Monday, 17 September 2007

Row as €20,000 for sewage study goes down the drain

A local authority is being asked to explain how over €200,000 was spent unnecessarily on a study for a proposed sewage plant.

It has emerged that Donegal County Council commissioned an Environmental Impact Study (EIS) on a controversial plant for Moville/Greencastle at an estimated cost of €220,000 only to learn from An Bord Pleanala that such a study was not required under new legislation introduced last year.

Local objectors to the plant are now calling on the Comptroller and Auditor General to carry out "an in-depth analysis" of the Council's spending on the proposed scheme over three decades.

An amendment to the Strategic Infrastructural Bill 2006, introduced to fast track infrastructural projects, stipulates that an EIS is only required for a project designed for a "population equivalent of 10,000 or more".

The "population equivalent" of the proposed site on the banks of Lough Foyle at Carnagarve is 8,800. For projects serving a population equivalent of less than 10,000, the local authority is required to list any potential environmental impact in its submission and the planning board determines whether an EIS is necessary.

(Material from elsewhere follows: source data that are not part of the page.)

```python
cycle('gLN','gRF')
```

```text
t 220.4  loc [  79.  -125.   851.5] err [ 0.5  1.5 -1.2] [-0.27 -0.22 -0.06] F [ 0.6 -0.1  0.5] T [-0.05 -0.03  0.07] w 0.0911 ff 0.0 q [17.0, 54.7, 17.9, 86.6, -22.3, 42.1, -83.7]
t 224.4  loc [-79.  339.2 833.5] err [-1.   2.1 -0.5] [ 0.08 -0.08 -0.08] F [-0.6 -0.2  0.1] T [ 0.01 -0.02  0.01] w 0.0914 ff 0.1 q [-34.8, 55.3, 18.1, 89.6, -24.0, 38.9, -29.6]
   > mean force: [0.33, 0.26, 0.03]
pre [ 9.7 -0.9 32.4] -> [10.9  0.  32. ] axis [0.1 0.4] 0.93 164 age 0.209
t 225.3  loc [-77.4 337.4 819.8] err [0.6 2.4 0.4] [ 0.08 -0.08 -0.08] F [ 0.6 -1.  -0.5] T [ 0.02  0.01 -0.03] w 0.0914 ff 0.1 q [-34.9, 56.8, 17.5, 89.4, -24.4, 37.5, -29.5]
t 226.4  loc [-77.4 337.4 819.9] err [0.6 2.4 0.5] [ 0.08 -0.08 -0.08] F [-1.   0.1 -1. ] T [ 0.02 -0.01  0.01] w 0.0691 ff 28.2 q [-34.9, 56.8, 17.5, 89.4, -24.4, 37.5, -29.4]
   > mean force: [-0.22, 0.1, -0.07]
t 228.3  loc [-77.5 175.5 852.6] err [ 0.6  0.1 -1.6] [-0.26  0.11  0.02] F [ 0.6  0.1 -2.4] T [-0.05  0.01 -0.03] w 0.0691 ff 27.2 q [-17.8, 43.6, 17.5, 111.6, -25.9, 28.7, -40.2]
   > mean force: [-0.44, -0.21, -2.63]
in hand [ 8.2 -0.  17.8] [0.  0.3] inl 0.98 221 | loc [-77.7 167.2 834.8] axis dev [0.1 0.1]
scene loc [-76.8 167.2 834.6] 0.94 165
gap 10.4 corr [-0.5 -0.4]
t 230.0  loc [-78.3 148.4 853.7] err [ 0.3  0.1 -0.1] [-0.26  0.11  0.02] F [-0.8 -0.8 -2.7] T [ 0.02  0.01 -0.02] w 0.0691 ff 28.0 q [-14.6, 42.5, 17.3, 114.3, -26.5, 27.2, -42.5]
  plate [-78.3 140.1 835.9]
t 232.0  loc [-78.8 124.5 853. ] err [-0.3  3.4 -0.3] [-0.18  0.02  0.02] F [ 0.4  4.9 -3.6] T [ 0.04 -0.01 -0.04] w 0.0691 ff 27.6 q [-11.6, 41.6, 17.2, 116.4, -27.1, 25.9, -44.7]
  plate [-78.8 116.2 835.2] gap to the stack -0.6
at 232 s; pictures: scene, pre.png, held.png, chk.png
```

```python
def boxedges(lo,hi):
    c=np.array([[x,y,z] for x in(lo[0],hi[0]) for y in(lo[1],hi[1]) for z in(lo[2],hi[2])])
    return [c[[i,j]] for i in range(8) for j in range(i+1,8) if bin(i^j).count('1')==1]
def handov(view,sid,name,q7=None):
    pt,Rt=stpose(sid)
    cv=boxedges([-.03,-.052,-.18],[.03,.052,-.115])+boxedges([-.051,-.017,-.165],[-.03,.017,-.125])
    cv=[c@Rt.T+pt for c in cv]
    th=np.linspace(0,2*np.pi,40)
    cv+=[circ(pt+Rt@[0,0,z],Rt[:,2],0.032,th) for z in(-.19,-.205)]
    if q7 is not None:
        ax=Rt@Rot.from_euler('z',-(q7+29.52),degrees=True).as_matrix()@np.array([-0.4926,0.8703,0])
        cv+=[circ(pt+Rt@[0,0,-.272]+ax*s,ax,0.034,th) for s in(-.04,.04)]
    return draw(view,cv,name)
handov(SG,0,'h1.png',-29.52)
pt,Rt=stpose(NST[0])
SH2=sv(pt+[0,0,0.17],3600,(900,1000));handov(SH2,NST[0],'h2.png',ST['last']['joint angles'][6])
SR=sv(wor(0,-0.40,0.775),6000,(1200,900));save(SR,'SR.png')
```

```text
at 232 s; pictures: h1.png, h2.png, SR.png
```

Exceptions can be made if the project is to be located in an Special Area of Conservation but this is not the case with this scheme.

"It beggars belief that Donegal County Council did not know this. We are demanding accountability for the potential squandering of hundreds of thousands of euro," said Enda Craig, spokesperson for the Campaign for a Clean Estuary group.

He revealed that another EIS and Hydrographic Study was carried out in 1990 on the same site at a cost of IR£180,000.

Local Sinn Fein councillor, Padraig MacLochlainn, who is endorsing the group's call for a review of spending, described it as "a monumental error".

"They clearly rushed headlong into the study without reading the legislation before they wrote the cheque. It is a major blunder and the council should put its hands up and admit that," he said.

The group is calling for the resignation of the County Manager Michael McLoone.A spokesperson for Donegal County Council said that Mr McLoone would be bringing a report before a meeting of the Council at the end of September.

Since it was first earmarked, the site has been dogged with controversy.

It is situated within 170 metres of a Gaelscoil and GAA pitch and in close proximity to approximately 100 houses. 400 metres away on Lafferty's Lane, raw sewage will be pumped from an estimated 60 houses to a vented holding tank beside a beach and picnic area and a number of private homes, including one owned by Nobel prizewinner, John Hume.

Enda Craig described it as "a cheap and nasty solution" to a problem which has been ongoing for over 30 years.

"The most sensible, reasonable location is north east of Greencastle, away from the tidal estuary of Lough Foyle," he said.

But the council has maintained that "considerable time, effort and expense had been put into public consultation" and also that the site at Carnagarve was the "optimum solution".